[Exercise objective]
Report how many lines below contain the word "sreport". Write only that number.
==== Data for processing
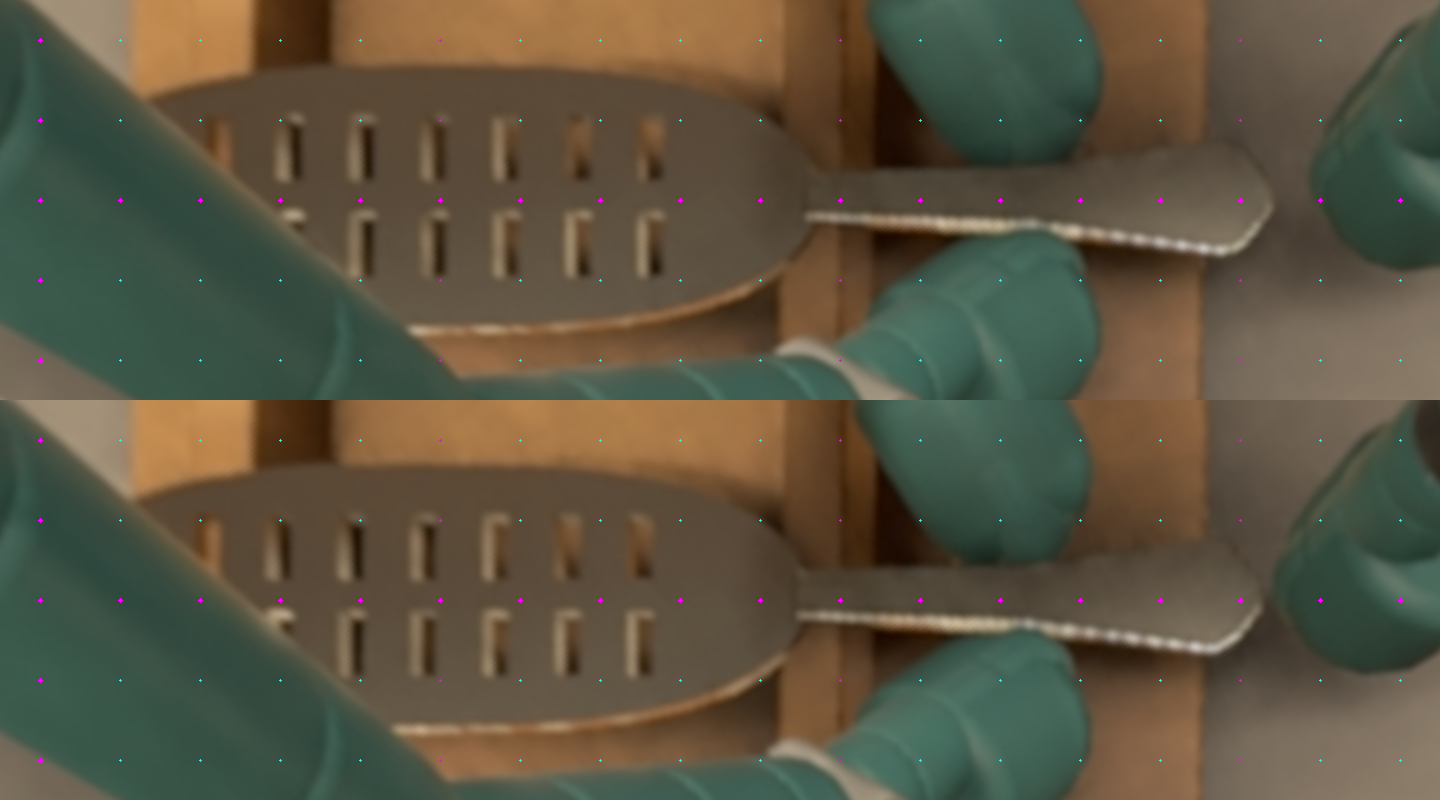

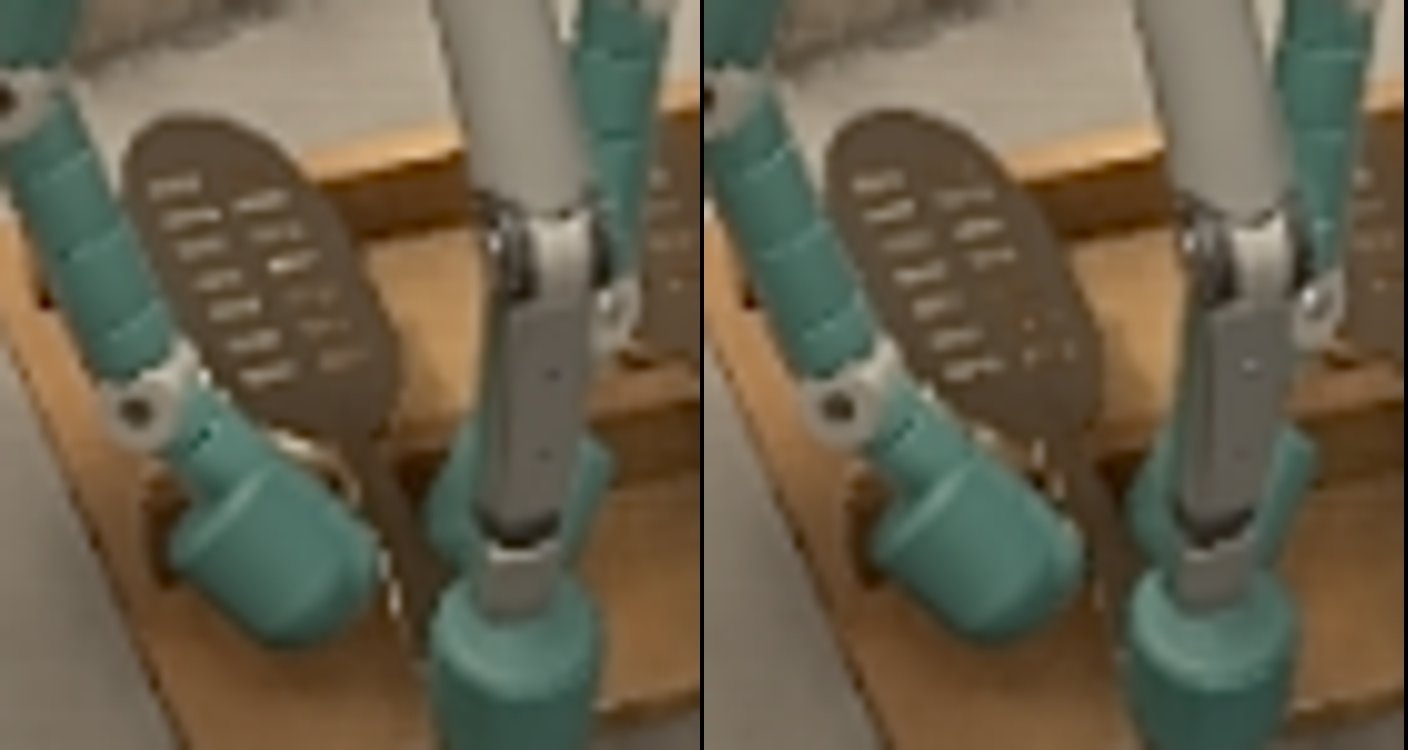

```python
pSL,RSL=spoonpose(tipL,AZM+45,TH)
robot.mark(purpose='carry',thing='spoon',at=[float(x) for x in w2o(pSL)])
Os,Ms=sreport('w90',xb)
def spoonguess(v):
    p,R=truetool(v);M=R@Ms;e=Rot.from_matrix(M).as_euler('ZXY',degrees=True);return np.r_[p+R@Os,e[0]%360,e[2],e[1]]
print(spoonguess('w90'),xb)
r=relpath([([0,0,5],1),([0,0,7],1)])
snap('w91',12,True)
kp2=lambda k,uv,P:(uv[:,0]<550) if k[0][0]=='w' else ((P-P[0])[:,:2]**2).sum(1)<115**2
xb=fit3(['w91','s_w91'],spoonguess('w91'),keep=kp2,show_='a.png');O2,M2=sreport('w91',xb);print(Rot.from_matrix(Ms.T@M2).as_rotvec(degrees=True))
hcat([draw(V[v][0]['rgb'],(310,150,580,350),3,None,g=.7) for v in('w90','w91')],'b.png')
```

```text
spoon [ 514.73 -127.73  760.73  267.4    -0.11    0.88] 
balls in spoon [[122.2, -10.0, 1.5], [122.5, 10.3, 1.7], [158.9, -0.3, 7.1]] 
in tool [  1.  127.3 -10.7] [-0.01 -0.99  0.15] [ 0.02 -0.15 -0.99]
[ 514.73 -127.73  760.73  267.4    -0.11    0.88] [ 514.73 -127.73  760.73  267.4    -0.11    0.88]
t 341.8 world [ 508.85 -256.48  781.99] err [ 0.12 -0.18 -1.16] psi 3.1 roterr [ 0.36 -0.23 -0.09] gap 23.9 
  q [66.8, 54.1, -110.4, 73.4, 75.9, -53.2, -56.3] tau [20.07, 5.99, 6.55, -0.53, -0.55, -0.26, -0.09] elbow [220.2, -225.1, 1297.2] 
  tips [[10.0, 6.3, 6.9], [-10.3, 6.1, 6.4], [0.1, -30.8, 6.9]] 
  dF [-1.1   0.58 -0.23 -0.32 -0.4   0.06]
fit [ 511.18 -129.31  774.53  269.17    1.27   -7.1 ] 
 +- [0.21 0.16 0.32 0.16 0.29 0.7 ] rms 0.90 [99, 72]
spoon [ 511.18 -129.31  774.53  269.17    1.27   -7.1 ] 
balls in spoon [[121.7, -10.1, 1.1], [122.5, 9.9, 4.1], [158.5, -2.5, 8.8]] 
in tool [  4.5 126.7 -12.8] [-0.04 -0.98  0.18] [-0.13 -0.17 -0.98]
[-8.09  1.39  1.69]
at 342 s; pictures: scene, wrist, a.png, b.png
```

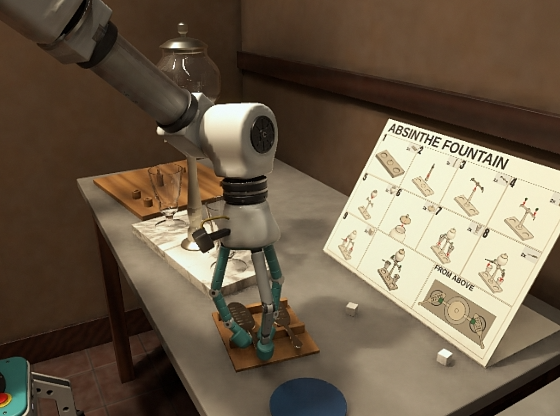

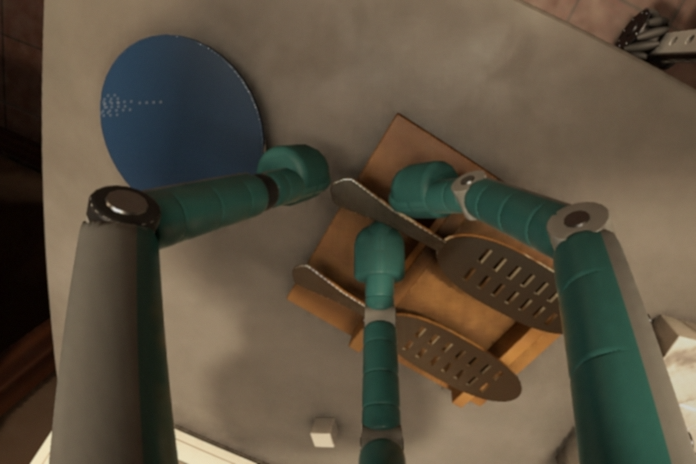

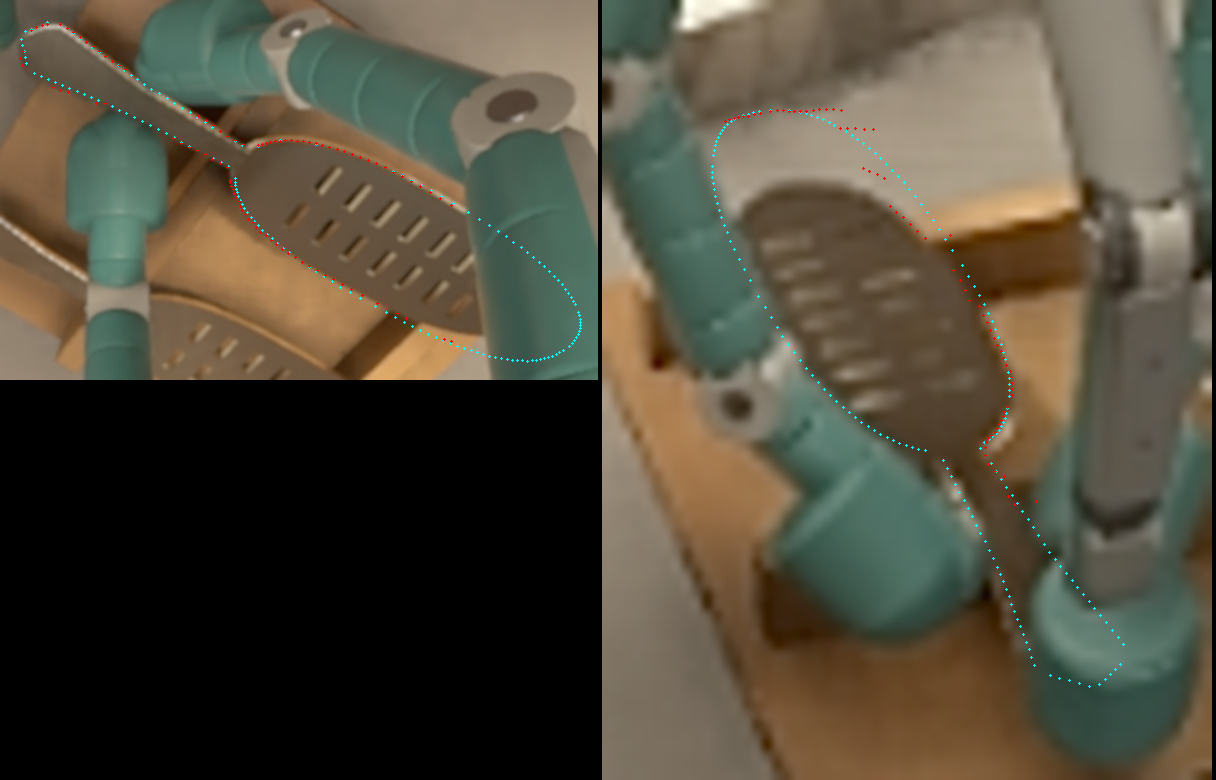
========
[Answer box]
2